Throughout her career she tried to succeed at the performance of dark, somber, or tragic moods, but she could not achieve anything memorable in these dimensions, for at bottom she regarded dance entirely as an expression of joy, an exuberant release of energy. The most appealing photographs of her always showed her smiling radiantly, completely delighted by the sheer sensation of her own movement and unconcerned with its significance. In a sense she was a barefoot ballerina, putting ballet techniques and devices at the service of improvisation. She freed ballet technique from elaborate narrative contexts, and the result was dance that meant nothing other than that freedom and ecstasy depended entirely on the perfect exposure, the unclothing, of technical devices. Palucca's aesthetic transcended the political-historical contexts in which she lived and protected the freedom of the body from competing ideological perspectives about its meaning. However, detaching the display of technical devices from narrative motivations required Palucca to detach herself from any strong emotional response to the world around her; she created a perfectly closed universe that was never any greater than the space in which she could leap. Yet it was her ability to detach technique from intention that made her an excellent teacher, for she knew how to correct movements without disrupting the message the student wanted to convey. Her method of improvisational instruction enabled students to achieve superior technical mastery in relation to desires that were uniquely their own, as is evident from the abundant testimonials compiled by Schumann. Some of her students, such as Lotte Goslar, Marianne Vogelsang, and Dore Hoyer, demonstrated far greater emotional expressivity and depth than their teacher but probably could not have achieved such confidence in their expressive power by studying entirely under a teacher like Wigman, someone devoted to the realization of visions and urgent meanings.

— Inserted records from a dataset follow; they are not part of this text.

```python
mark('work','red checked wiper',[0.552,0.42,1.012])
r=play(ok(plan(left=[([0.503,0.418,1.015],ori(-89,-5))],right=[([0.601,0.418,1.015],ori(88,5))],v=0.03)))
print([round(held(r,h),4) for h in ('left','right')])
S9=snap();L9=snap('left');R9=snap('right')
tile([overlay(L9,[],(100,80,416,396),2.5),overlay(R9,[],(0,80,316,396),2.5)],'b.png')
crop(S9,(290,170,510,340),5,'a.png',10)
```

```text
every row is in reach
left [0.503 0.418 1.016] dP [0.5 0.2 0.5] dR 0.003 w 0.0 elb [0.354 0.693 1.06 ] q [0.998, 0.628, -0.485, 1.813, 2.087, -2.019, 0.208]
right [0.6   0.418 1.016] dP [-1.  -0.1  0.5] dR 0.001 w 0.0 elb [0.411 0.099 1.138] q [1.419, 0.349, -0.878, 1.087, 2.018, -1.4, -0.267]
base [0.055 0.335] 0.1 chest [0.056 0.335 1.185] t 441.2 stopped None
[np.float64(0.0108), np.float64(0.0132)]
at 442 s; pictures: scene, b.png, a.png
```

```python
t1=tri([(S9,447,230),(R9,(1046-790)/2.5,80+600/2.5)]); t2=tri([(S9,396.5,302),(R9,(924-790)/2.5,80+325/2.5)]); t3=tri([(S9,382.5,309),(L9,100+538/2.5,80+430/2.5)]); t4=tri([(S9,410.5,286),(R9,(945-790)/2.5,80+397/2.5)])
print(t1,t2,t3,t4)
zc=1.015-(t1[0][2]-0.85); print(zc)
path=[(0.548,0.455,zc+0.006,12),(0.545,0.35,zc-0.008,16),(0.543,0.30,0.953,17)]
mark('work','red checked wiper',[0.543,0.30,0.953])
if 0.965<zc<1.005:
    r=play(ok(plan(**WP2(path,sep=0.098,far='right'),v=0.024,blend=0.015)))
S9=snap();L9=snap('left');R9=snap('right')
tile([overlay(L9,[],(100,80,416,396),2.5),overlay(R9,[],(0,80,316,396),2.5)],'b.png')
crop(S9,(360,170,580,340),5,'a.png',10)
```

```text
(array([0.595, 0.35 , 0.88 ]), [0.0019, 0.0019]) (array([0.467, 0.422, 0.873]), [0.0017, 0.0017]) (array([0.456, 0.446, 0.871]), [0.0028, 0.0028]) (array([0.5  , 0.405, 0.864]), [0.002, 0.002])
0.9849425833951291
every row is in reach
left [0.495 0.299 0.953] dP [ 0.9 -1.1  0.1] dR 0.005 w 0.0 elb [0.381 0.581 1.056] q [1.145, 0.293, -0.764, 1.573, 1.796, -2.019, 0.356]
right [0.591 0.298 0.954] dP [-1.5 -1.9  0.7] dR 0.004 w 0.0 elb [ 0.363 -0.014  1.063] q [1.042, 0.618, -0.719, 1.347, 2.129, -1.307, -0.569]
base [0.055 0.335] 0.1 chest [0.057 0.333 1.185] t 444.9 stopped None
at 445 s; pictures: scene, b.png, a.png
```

Modernists such as Bertolt Brecht, László Moholy Nagy, Ruth Berghaus, and Wassily Kandinsky liked Palucca's dances because they seemed to deconstruct the vocabulary of abstraction that supposedly invested the body with modernity. In 1925, Kandinsky published his famous Tanzkurven zu den Tänze der Palucca (Figure 50), in which he went about as far as anyone could go in constructing an abstract image of a still recognizably human form. The artist reduced the movement of the body to a minimal set of converging or intersecting arcs and lines of varying thickness. The images created a strong impression of purely formal dynamism, as if dance were nothing more than a vigorous conflict between curved and straight lines. What
Kandinsky saw in Palucca's dances were devices of movement, expressions of nothing more than a desire to achieve a completely generic identity as a dancer. The images showed "dance" with geometric simplicity and authority, but one needs a caption to know that the dancer who inspired the artist was Palucca; the device discloses the unique identity of a form (dance), not the unique identity of its user, the dancer.